So it wasn't particularly close to either the English or the Spanish word actual.


As an aside, the Oxford English Dictionary records usage of actual in English in the sense of (modern) actual in Spanish, claiming that it was originally a Scottish usage and is now rare, but providing such examples as

1525 King James V in Rep. Univ. Comm., St.

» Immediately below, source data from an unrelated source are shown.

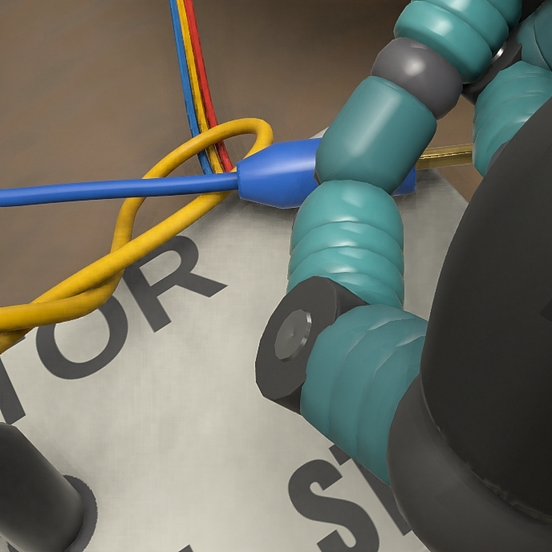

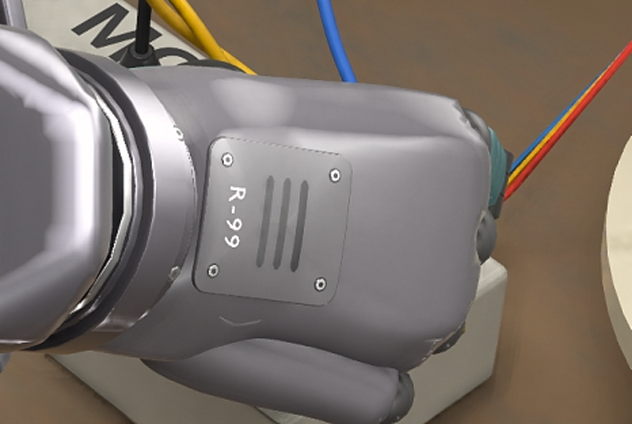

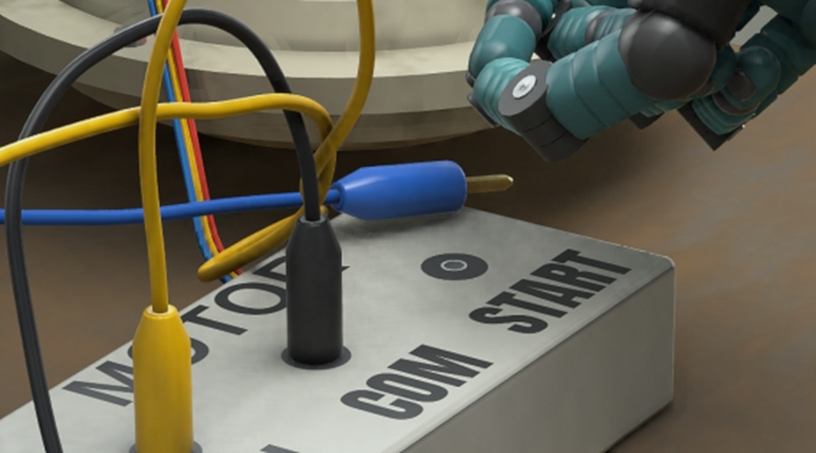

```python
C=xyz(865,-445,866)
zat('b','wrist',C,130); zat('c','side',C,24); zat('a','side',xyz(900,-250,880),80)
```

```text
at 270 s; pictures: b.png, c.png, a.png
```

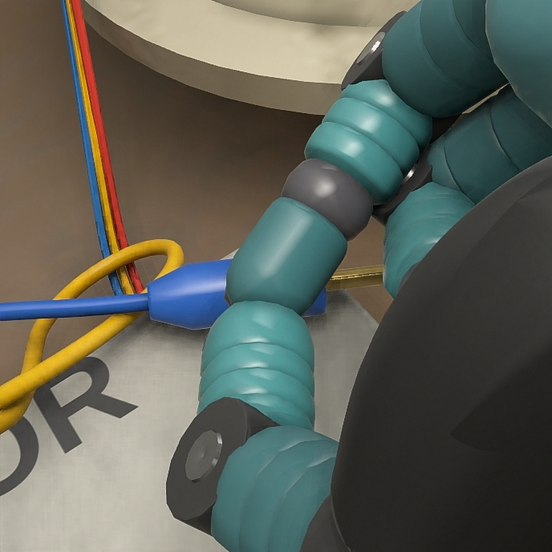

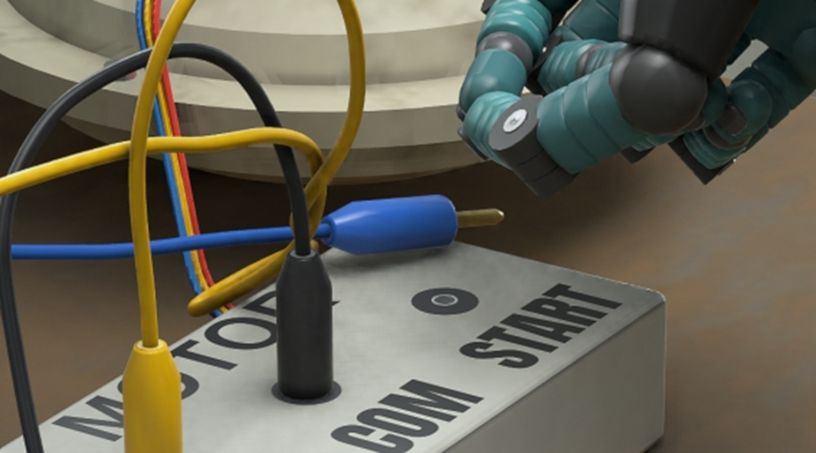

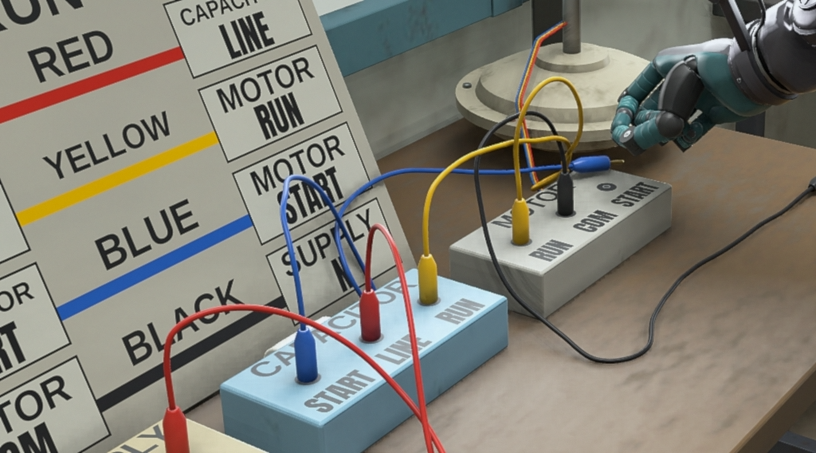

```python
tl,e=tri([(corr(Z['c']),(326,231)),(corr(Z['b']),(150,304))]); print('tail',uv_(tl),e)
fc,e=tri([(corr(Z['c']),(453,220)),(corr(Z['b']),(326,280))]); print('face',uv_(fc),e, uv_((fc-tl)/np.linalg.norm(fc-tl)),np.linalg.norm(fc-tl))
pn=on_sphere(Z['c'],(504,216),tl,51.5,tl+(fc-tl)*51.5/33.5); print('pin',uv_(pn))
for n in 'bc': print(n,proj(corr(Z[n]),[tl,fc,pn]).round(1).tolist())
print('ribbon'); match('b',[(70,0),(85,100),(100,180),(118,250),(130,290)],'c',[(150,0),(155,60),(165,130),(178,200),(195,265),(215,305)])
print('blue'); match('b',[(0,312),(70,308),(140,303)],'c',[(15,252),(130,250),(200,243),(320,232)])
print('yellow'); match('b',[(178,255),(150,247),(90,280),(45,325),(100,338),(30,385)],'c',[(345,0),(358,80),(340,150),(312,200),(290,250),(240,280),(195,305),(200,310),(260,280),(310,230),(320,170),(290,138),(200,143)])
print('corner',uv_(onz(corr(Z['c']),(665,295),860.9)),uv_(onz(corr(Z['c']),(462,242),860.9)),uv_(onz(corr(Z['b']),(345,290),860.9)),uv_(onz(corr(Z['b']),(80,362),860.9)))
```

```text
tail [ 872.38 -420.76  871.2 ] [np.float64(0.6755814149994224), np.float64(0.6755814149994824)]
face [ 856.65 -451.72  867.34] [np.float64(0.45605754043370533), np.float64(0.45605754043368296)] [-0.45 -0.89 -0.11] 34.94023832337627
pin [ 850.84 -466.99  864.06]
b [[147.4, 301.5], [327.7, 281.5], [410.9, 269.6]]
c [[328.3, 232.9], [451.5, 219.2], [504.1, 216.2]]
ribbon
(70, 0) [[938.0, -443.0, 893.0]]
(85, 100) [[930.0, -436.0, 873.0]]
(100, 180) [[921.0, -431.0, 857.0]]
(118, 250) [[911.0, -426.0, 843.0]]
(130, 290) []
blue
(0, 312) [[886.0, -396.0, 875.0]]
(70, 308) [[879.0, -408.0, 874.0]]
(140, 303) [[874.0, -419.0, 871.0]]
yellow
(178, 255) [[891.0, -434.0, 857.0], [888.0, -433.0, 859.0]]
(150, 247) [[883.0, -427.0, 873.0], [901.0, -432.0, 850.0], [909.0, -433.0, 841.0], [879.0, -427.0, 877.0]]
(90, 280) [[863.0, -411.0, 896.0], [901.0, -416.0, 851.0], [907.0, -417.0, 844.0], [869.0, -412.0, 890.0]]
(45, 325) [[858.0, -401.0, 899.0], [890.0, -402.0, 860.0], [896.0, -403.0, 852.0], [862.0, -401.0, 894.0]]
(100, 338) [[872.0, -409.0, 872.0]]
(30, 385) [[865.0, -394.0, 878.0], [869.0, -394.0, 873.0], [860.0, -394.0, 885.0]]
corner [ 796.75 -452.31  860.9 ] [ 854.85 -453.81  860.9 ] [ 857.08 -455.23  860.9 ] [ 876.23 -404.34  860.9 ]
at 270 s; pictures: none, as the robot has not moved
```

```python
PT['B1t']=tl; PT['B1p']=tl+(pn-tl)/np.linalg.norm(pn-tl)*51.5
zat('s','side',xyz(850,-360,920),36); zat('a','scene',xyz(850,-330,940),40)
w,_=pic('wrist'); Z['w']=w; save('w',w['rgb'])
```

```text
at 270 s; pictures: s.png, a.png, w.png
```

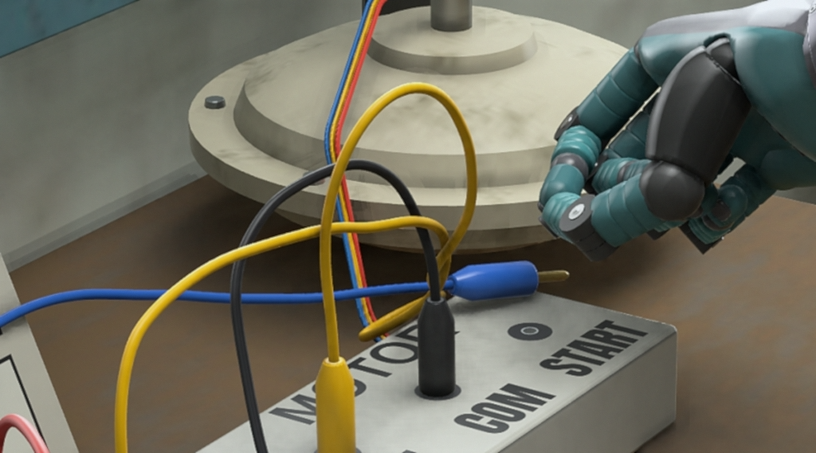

Andrews (1837) 180. The rector, regentis, and actuall studentis within the said Universite.

To try to bring this back on topic, OED also comments on the etymology (although without specific sources):

post-classical Latin actualis active, practical, exhibited in deeds (5th cent.), real, existing (from 13th cent. in British sources), current, effective at the time (14th cent. in a British source), (of a cautery) performed using a cauterizing agent having the form of a red-hot implement (14th cent.)

suggesting that in late Mediaeval Latin, at least in British sources, it could be used with either the modern English or the modern Spanish meaning.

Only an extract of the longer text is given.